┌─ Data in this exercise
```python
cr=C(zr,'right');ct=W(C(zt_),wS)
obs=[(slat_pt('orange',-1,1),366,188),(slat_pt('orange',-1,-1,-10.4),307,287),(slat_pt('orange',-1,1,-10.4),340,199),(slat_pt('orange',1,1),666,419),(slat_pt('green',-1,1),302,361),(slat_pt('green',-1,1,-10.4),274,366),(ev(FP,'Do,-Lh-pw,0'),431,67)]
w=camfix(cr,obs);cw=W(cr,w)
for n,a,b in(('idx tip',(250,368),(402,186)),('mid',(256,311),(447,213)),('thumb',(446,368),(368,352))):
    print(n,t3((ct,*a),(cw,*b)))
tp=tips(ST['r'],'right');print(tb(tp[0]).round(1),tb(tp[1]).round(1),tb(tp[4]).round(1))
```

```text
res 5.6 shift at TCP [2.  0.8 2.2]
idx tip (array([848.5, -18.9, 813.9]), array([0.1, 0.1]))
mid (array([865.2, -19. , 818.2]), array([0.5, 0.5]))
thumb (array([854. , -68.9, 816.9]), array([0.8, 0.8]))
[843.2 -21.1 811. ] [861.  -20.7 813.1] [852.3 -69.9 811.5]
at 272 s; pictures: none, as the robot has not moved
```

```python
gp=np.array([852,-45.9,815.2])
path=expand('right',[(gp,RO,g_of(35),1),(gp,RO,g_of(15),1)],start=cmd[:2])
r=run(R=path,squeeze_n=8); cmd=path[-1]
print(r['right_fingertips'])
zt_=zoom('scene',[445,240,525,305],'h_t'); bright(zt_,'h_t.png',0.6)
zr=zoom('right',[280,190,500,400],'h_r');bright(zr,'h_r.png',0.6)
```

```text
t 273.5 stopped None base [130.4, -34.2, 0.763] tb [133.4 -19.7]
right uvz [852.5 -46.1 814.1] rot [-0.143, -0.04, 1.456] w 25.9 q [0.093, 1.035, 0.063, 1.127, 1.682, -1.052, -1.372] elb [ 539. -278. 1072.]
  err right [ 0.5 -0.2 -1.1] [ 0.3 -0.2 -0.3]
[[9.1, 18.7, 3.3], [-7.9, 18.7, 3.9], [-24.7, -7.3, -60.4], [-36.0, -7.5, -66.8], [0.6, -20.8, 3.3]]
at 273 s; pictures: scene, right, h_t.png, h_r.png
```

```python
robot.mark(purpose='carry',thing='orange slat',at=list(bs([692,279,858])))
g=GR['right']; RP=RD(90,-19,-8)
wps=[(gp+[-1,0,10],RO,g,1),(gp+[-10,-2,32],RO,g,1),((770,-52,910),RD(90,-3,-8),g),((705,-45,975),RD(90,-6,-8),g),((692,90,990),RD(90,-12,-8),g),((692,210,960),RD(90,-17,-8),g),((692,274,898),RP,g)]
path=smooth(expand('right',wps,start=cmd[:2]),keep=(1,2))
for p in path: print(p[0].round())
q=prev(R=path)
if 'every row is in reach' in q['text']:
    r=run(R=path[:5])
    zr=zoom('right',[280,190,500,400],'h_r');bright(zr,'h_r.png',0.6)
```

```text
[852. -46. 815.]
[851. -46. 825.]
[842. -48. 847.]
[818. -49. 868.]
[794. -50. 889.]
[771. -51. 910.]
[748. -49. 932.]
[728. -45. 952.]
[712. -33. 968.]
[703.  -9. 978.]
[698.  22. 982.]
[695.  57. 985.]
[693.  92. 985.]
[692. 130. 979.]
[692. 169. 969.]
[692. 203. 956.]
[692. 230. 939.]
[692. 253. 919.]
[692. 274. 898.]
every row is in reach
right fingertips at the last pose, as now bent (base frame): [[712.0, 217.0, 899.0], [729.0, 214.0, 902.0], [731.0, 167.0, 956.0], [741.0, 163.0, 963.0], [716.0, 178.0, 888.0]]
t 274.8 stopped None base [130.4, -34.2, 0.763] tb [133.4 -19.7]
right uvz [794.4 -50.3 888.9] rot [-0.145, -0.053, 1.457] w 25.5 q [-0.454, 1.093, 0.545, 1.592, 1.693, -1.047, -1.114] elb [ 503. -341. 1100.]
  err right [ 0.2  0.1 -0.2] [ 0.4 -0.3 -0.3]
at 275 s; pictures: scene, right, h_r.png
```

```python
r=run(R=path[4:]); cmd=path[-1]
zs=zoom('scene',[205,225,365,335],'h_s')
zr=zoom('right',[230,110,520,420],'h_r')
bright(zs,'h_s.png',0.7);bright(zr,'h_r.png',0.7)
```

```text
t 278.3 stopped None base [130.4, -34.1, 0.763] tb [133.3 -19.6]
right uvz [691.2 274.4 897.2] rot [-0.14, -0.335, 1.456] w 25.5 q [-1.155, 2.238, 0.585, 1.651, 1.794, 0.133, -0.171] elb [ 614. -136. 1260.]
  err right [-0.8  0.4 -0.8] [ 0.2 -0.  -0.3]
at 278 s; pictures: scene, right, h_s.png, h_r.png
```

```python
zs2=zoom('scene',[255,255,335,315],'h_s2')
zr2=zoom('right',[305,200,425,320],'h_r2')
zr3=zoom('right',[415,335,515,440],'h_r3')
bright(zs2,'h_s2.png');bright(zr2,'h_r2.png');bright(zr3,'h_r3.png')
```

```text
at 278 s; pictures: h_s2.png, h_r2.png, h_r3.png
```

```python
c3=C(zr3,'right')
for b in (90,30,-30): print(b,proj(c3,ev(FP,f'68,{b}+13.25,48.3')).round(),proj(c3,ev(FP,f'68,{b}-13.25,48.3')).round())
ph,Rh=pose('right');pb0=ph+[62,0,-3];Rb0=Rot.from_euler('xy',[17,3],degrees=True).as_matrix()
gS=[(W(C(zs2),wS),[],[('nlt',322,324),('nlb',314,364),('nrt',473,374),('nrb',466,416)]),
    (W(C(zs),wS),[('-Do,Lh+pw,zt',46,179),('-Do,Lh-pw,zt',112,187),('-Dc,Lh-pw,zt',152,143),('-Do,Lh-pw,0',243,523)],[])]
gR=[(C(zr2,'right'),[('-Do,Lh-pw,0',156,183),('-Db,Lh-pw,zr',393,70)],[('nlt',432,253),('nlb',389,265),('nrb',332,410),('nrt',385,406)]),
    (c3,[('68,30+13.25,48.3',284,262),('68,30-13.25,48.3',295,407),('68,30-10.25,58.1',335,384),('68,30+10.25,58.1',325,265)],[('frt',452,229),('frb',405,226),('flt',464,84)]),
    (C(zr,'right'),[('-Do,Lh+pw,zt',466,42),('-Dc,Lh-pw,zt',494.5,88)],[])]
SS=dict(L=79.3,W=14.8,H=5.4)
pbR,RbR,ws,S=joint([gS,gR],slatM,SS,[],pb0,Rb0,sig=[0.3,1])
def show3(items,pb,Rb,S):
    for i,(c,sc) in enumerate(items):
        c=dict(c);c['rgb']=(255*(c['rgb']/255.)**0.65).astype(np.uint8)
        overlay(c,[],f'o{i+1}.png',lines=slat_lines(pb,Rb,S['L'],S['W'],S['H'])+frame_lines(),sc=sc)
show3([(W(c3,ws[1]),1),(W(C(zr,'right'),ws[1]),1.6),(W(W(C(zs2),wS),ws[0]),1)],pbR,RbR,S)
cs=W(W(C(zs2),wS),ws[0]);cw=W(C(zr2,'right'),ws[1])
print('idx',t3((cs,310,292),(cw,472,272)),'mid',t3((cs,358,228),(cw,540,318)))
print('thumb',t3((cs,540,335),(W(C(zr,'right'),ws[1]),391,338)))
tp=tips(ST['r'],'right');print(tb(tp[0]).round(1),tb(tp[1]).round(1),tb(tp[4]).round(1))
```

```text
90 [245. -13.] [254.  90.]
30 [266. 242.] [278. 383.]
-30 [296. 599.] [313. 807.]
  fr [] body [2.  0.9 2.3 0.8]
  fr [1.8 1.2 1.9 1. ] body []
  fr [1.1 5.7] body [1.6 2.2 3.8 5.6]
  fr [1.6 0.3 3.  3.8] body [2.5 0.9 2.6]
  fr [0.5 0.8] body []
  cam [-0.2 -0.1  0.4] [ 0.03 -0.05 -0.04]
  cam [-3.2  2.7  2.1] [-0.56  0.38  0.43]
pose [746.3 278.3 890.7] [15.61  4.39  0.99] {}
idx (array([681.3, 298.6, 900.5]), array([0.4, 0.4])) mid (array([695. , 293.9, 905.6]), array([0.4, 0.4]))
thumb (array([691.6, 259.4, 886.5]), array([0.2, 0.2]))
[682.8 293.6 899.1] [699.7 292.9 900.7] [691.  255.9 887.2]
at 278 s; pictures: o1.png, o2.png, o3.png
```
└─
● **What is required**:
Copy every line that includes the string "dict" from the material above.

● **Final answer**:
SS=dict(L=79.3,W=14.8,H=5.4)
        c=dict(c);c['rgb']=(255*(c['rgb']/255.)**0.65).astype(np.uint8)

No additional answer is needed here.